The ANH represent the interests of a number of organisations including the British Association of Complimentary Medicine and the British Society for Allergy Environmental and Nutritional Medicine as well as a number of independent manufactures, suppliers and distributors of vitamins and minerals. Together they suggest the existing Directive be replaced with a revised FSD that allows for high quality, effective supplements across the whole of Europe. This would effectively harmonise to good standards, not bad ones.
Three other Directives concerning Herbal Medicine, Novel Foods and EU Medicines are under consideration, but have not yet been ratified into UK law. The appropriation of traditional products is likely to increase with food supplements, food substances and food/beverages (health drinks and fruit juices) suppressed by EU Directives repackaged as "Nutraceuticals" and sold by pharmaceutical companies. (See box 1)
Two Labour MPs have voiced concerns about the way the Regulations were voted through by the Standing Committee. Kate Hoey MP (Vauxhall) revealed what happened: "I was a member of this committee until I said, very honestly, that I would vote against the regulations." She was, together with five other MPs, "unceremoniously removed" from the committee the night before the vote took place and replaced with MPs who voted in favour of the FSD.
According to Kate Hoey, this gives a clear message that the government cares more for the pharmaceutical industry that it does about ordinary people. Her views are shared by Jeremy Corbyn MP (Islington), he said: "The FSD is a product of ruthless lobbying tactics by the pharmaceutical industry which is not keen on the diversity of supply of vitamin supplements available in health food shops." He backs the ANH move to legally challenge the Directive.
Legal challenges are seldom made to the 40 000 EU Directives implemented since the UK joined the Common Market in 1972, ostensibly to share in the Common Agricultural Policy (CAP). But Conservative MP Daniel Hannan complained to the Daily Telegraph last September 3, that, "whenever you see an apparently insane Brussels Directive, someone, somewhere stands to gain." And in his view, the Directives affecting natural remedies resulted because of lobbying by the large pharmaceutical companies. (See box 2)
MEP, Nigel Farrage said that on one occasion, MEPs were required to vote on Directives 450 times in one 80-minute session. He freely admitted that it was a farce and he voted as he was told.

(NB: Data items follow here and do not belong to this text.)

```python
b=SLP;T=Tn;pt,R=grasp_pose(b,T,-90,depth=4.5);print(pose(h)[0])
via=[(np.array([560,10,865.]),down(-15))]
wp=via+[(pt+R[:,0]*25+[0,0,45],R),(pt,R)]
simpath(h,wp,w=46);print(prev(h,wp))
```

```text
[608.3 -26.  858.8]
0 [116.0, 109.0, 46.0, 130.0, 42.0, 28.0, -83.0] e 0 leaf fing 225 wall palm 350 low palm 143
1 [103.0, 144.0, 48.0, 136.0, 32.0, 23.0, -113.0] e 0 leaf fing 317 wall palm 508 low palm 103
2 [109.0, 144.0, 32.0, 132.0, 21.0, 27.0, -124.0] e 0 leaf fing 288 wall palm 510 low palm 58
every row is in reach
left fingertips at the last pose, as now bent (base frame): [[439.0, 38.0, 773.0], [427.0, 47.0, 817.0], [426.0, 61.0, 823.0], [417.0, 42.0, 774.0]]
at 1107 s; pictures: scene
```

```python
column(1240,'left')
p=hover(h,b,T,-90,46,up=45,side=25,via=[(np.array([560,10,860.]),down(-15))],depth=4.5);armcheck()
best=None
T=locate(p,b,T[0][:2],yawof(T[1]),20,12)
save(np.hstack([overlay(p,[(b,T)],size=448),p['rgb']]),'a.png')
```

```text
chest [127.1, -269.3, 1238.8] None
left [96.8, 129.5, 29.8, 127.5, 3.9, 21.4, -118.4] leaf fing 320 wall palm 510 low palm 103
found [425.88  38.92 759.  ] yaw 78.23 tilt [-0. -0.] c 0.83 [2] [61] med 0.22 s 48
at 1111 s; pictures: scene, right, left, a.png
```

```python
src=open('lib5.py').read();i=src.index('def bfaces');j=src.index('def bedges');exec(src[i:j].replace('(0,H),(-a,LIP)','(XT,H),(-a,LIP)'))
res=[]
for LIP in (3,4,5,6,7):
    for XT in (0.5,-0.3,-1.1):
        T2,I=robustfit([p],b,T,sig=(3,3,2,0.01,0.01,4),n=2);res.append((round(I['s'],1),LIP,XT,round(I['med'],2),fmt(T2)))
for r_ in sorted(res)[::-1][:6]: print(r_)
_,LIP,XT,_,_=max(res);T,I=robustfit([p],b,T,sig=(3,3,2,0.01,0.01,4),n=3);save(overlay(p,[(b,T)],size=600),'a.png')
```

To simply question the validity of food supplementation is no longer enough when it is generally acknowledged that modern food production methods and deterioration of soil due to intensive farming are affecting vitamins and mineral content in food. For example, levels of the mineral selenium (Se) declined 50% between 1974-1991 and the UK population selenium levels are lower than many other European countries. Scientific studies show selenium is an essential nutrient associated with the function of major metabolic pathways, and taken up rapidly by the body when given as a dietary supplement. Also well established is the fact that dietary selenium is important for a healthy immune response, and the effects of its deficiency can include decreased T-cell counts and impaired lymphocyte proliferation. Fourteen forms of selenium, including the organic forms, selenium yeast and selenomethionine are forbidden on The Positive List
In fact vulnerable groups such as the elderly, pregnant and those coping with chronic diseases such as arthritis can all benefit from food supplements. But, in essence, the FSD is another blow to the individuals freedom to choose how to look after their health, be it in conjunction with a good diet, or simply as a preventative against developing a chronic disease. Increasing visits to GPs to obtain the correct supplements, as the Directive would have us do will not suit the overburdened Health Service at all, but it might just serve the big corporations.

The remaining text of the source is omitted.